Apple sued over iPhone moisture sensors (Updated)

Apple has been sued by a California woman over what she claims are false-positive readings on the iPhone’s moisture sensors. InformationWeek reports that Charlene Gallion of San Francisco claims to have had two separate iPhone units fail within six months of each other, and was denied warranty coverage due to triggered sensors. Gallion claims that neither of the units was ever subjected to water damage. The suit itself states, “As a result of Apple’s improper application of the Liquid-Damage Exclusion, Apple sells [devices] with the intent to exclude them from the warranty coverage Apple promises consumers it will provide—even when consumers pay extra for Extended Warranty coverage—simply because their Liquid Submersion Indicator has been triggered, without any attempt by Apple to verify whether the Class Devices actually have been damaged as a result of submersion or immersion in liquid.” Overly-sensitive moisture sensors have been a problem for some iPhone customers in the past; a report from September 2009 claimed that Apple’s company protocol when responding to a customer with a unit that has had its external sensors triggered is to say the warranty is now void and turn the customer away.

Update: Upon obtaining a copy the actual filing, iLounge has learned that Gallion has filed a class action suit, and is seeking both actual and punitive damages.

  1. My 3GS looks like the sensor in the dock has triggered.
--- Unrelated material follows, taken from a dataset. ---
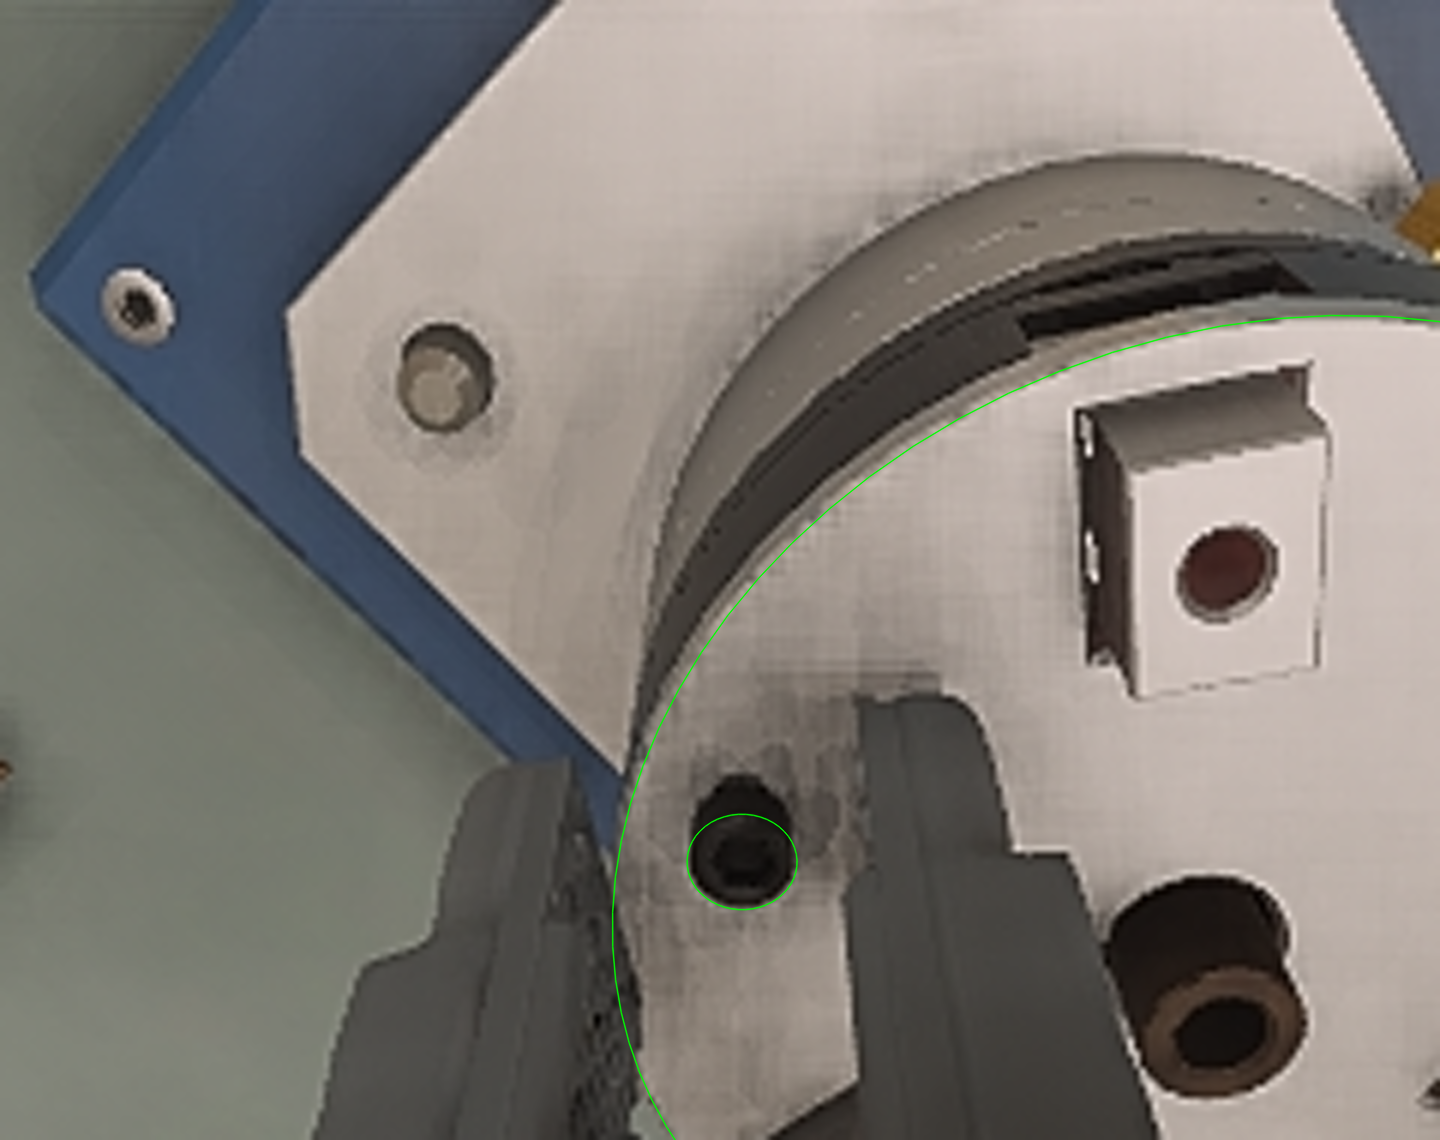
The headphone sensor looks normal. It has never been exposed to water.

    However I have indeed had it on the bathroom counter top while taking a shower whilke waiting for a call.

    I guess if I but the new phone I will need to put it in a baggie. 🙂

  2. @1: Unless there is deception on the part of the plaintiff, it doesn’t matter how they were triggered. The issue is Apple’s policy that cannot be interpreted any way other than to knowingly turn down some number of blameless consumers for the improper triggering of the moisture sensors to save money at consumer expense. Unless Apple can prove, in spite of plenty of evidence to the contrary, their moisture sensors are 100% accurate, they are going to come out on the wrong side of this as they are failing to honor their stated warrant under an unjustified policy.

    The fact that a bit of filter paper with some moisture sensitive dye has changed color is not enough to prove immersion, it’s enough to prove there *might* have been immersion, full stop. Their policy should be to do a disassembly of the device and actually show immersion, then approve/disapprove warranty service. Would that cost them more? Absolutely, but that’s also the cost of being number one, you can’t just find back end ways to increase your profits. Either don’t offer the warranty, and suffer consumer backlash on that and lose money, or keep the warranty and lose some money short term but gain better consumer loyalty*.

    *Me, I’ve been lucky (or unlucky on how you want to view it) with two iPod devices of the seven we’ve had in this household fail under warranty and both were swapped without issue. This, in spite of my critical nature, gives me a more positive slant toward Apple. Now, had my first encounter with Apple warranty service back in 2005 been not a less than 48 hours from failure to replacement swap, but, rather, an erroneous denial of coverage due to user abuse, would I even be here commenting?

  3. I was in the Apple store getting my 2nd iPhone replaced at the Genius Bar when several others were having their iPod touches and iPhones looked at. I notice the person behind the counter, after listening to their complaints, took out this device (the same one that doctors use to look in your ear) and looked in the headphone port and connection port at the bottom then told them that the moisture sensors had been activated, so they were refused warranty repair or replacements.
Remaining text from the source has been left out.